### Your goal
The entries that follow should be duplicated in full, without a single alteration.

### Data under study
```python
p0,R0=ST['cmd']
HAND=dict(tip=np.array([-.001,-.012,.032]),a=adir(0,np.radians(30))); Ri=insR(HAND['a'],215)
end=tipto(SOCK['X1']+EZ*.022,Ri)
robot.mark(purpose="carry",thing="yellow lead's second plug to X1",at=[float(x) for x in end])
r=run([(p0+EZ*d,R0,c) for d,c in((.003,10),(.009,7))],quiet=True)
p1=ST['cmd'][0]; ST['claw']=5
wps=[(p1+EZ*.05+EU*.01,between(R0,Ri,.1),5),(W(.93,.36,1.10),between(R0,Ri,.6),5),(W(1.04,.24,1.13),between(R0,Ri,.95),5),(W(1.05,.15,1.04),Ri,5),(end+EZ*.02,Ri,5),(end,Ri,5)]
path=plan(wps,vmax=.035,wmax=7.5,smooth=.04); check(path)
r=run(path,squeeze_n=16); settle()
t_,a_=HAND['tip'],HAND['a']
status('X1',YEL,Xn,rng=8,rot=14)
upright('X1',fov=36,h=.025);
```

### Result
```python
p0,R0=ST['cmd']
HAND=dict(tip=np.array([-.001,-.012,.032]),a=adir(0,np.radians(30))); Ri=insR(HAND['a'],215)
end=tipto(SOCK['X1']+EZ*.022,Ri)
robot.mark(purpose="carry",thing="yellow lead's second plug to X1",at=[float(x) for x in end])
r=run([(p0+EZ*d,R0,c) for d,c in((.003,10),(.009,7))],quiet=True)
p1=ST['cmd'][0]; ST['claw']=5
wps=[(p1+EZ*.05+EU*.01,between(R0,Ri,.1),5),(W(.93,.36,1.10),between(R0,Ri,.6),5),(W(1.04,.24,1.13),between(R0,Ri,.95),5),(W(1.05,.15,1.04),Ri,5),(end+EZ*.02,Ri,5),(end,Ri,5)]
path=plan(wps,vmax=.035,wmax=7.5,smooth=.04); check(path)
r=run(path,squeeze_n=16); settle()
t_,a_=HAND['tip'],HAND['a']
status('X1',YEL,Xn,rng=8,rot=14)
upright('X1',fov=36,h=.025);
```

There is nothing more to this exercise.